# Linear congruence

1. May 2, 2012

### Roodles01

I have a number with which I must use rules of congruence to find the remainder.
rules I must apply are;
split every 3 digits, starting from the right,
find the remainder of each 3 digit number on division by 7
form alternating sum of these remainders.

Thisnumber should be congruent to a modulo 7

the number is 2468135711201104

number 2 468 135 711 201 104
remain 2 6 2 4 5 6

Alternating sum 6-5+4-2+6-2 = 7
So a = 7 (mod 7)

I have gone through this several times with the same result
Would this be right?

Dividing through by 7 only to have a remainder of 7 seems a bit odd!!!

2. May 2, 2012

### tiny-tim

Hi Roodles01!
a is congruent to 7 mod 7 …

(btw, also works for remainders on division by 11 or 13 )

3. May 2, 2012

### HallsofIvy

Staff Emeritus
Not only is it "odd" to have a remainder of 7 when dividing by 7, it is impossible!

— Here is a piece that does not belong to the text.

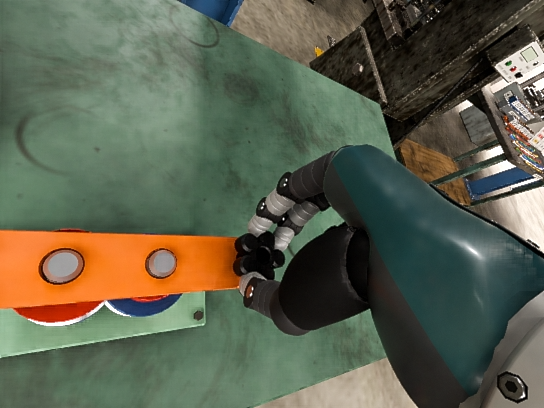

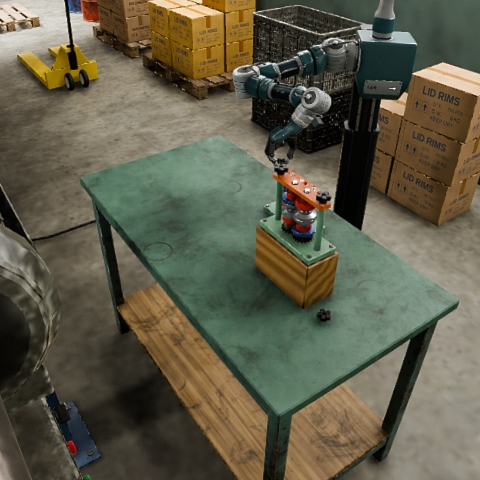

What you are saying is that the remainder is 0. The calculation you have done is a test for divisibility by 7. Yes, 2468135711201104 is divisible by 7. The hard way to do that would have been to actually divide by 7: 2468135711201104 is 7 times 352590815885872!

4. May 2, 2012

### Curious3141

You've shown that a is divisible by 7, because a = 7 (mod 7) is equivalent to a = 0 (mod 7).

This is one of the tests for divisibility by 7. To see how it works, consider a = 1000x + y.

Now 1000 = 6(mod 7) = -1 (mod 7).

Hence 1000x = -x(mod 7).

So 1000x + y = (y - x) (mod 7).

Therefore splitting a large number into groups of threes ("thousands"), working out the residues modulo 7 and affixing alternate signs to them before summing allows a quick way to calculate the remainder upon division by 7.